The Minister received 19 requests to reconsider the first stage assessment of coal gas proposals under the Act for climate and environmental reasons. This was accompanied by a long list of scientific evidence on both the direct and indirect impacts of climate change on Matters of National and Environmental Significance. The Minister did reconsider the requests and opened them to public comment and submissions. Following this review the Minister approved three of the projects on the basis that the climate harms posed by those mines did not change her risk assessment under the Act. This decision was then challenged in the Federal Court with Environmental Justice Australia claiming the Minister didn’t consider the climate and environmental risk of the mines. 

While the Minister didn’t dispute that the extraction and burning of coal have contributed to climate change, they argued that it was legally within her powers to make this decision. 

In his ruling, McElwaine J ruled that the Minister lawfully weighed and assessed the evidence of the impacts of coal and gas projects on climate change but didn’t have to take it into account when assessing the risks of the proposed mines. Essentially, this means that the Minister for Environment doesn’t need to consider climate change when assessing new coal and gas projects. While McElwaine J did acknowledge the public interest, he said it was only up to the Court to interpret the law rather than consider the merits of the Minister’s decision. 

This case leaves open the possibility of further new mines being approved despite the risk of climate change, however the government has indicated that they may seek to amend the Act in the future. 

Vista case

Under the Victorian Environment Protection Act 2017 there is a General Environmental Duty (GED) that requires a person engaging in an activity that may give rise to risks of harm to human health or the environment from pollution or waste to minimise those risks so far as reasonably practicable. The GED was the subject of the recent case between Vista Estate Pty Ltd (Vista) and the Environmental Protection Authority (EPA). 
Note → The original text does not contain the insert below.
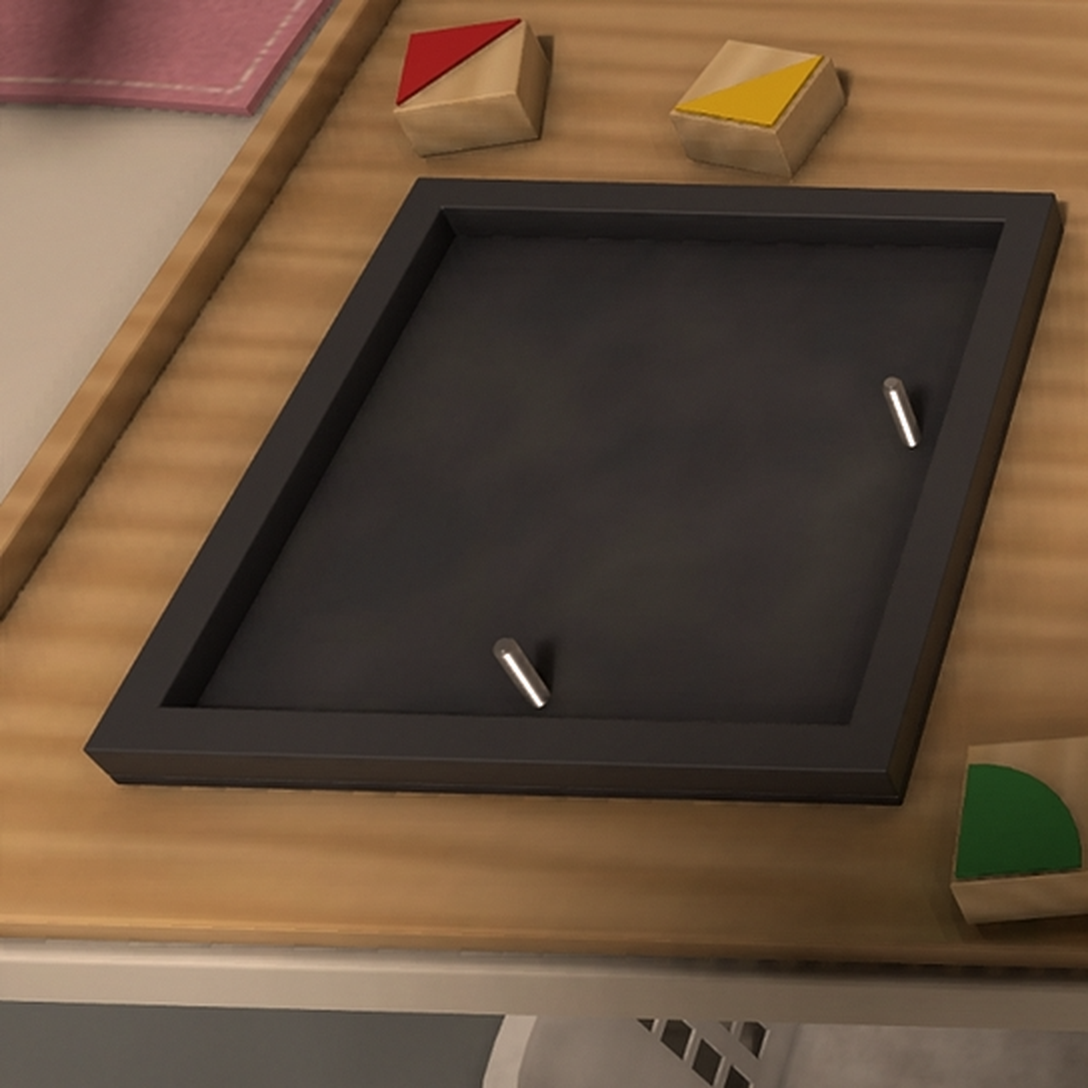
The EPA argued that Vista had breached its GED as well as specific environmental duties under s25 of the Act. Vista sought to strike out some of the Statement of Claim on the basis that the EPA hadn’t specifically addressed the matters set out under s6(2) of the Act including:

  • The likelihood of those risks eventuating
  • The degree of harm that would result if those risks eventuated
  • What the person concerned knows, or ought reasonably to know, about the harm or risks of harm and any ways of eliminating or reducing those risks
  • The availability and suitability of ways to eliminate or reduce those risks 
  • The cost of eliminating or reducing those risks. 

However, the EPA argued that s6(2) was an explanatory function and didn’t need to be specifically addressed to prove a breach of the GED and the Supreme Court agreed. The Court also considered whether case law relating to occupational health and safety legislation applied to the Act and this was rejected. That case law required authorities to address specific details or requirements of duties that had been alleged to be in breach.  

The Supreme Court also differentiated between criminal liability under occupational health and safety legislation and civil declaratory relief and penalty under the Act, where the level of specificity required is governed by the Rules of the Court and civil pleading requirements. 

This case provides significant clarity on pleading and defending breaches of the Act and the GED more specifically.